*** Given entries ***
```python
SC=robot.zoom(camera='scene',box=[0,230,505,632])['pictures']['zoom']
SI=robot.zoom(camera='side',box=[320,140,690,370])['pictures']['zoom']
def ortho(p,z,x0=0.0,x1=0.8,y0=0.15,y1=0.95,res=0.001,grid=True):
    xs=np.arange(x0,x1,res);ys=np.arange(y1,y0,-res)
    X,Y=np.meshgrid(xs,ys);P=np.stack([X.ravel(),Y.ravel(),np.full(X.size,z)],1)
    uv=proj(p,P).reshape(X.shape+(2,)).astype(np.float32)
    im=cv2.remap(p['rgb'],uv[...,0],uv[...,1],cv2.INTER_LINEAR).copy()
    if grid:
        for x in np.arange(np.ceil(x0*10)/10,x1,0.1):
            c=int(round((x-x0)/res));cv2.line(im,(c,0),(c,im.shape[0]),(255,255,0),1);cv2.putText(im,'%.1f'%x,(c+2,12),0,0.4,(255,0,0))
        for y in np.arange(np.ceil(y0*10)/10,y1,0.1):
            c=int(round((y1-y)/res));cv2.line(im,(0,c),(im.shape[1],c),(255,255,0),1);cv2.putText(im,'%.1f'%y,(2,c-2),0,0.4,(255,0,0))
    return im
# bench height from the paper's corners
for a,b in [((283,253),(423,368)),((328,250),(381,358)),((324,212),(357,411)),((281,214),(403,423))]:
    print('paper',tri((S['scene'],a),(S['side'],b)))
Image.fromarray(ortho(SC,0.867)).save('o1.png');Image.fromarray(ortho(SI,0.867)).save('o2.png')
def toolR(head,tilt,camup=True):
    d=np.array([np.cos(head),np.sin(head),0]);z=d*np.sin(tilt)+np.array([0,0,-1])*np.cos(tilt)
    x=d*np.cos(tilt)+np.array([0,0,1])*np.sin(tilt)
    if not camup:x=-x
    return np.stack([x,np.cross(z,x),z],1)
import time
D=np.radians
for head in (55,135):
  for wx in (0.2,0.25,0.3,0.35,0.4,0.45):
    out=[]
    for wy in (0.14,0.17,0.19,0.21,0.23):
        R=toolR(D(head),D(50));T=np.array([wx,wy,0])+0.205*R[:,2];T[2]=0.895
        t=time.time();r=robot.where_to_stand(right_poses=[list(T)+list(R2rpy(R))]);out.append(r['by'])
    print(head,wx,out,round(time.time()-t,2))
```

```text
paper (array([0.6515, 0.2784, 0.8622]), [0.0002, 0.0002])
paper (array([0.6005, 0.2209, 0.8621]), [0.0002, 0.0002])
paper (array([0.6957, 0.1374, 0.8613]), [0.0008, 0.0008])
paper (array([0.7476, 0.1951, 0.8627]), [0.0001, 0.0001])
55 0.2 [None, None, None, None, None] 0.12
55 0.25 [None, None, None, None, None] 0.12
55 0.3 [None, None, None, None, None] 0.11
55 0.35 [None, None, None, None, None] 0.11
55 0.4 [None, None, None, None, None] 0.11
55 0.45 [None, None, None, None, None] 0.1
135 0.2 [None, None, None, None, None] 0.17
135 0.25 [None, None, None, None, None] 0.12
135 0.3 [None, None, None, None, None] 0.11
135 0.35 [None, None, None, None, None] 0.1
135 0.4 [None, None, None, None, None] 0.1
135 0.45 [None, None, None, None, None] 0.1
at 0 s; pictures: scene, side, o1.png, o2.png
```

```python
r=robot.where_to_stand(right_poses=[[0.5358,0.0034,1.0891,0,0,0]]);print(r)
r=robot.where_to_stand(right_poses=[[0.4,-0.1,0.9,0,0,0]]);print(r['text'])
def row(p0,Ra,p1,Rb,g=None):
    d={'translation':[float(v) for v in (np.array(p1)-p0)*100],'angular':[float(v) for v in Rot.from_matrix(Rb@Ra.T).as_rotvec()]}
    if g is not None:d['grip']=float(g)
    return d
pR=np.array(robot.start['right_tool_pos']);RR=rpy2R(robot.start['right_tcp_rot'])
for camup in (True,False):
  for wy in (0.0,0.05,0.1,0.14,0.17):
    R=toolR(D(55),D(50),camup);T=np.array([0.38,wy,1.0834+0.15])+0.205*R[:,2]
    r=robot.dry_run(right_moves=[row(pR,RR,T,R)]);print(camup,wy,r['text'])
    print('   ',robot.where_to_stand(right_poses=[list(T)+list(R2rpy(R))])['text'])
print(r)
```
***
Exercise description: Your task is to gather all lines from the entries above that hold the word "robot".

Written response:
SC=robot.zoom(camera='scene',box=[0,230,505,632])['pictures']['zoom']
SI=robot.zoom(camera='side',box=[320,140,690,370])['pictures']['zoom']
        t=time.time();r=robot.where_to_stand(right_poses=[list(T)+list(R2rpy(R))]);out.append(r['by'])
r=robot.where_to_stand(right_poses=[[0.5358,0.0034,1.0891,0,0,0]]);print(r)
r=robot.where_to_stand(right_poses=[[0.4,-0.1,0.9,0,0,0]]);print(r['text'])
pR=np.array(robot.start['right_tool_pos']);RR=rpy2R(robot.start['right_tcp_rot'])
    r=robot.dry_run(right_moves=[row(pR,RR,T,R)]);print(camup,wy,r['text'])
    print('   ',robot.where_to_stand(right_poses=[list(T)+list(R2rpy(R))])['text'])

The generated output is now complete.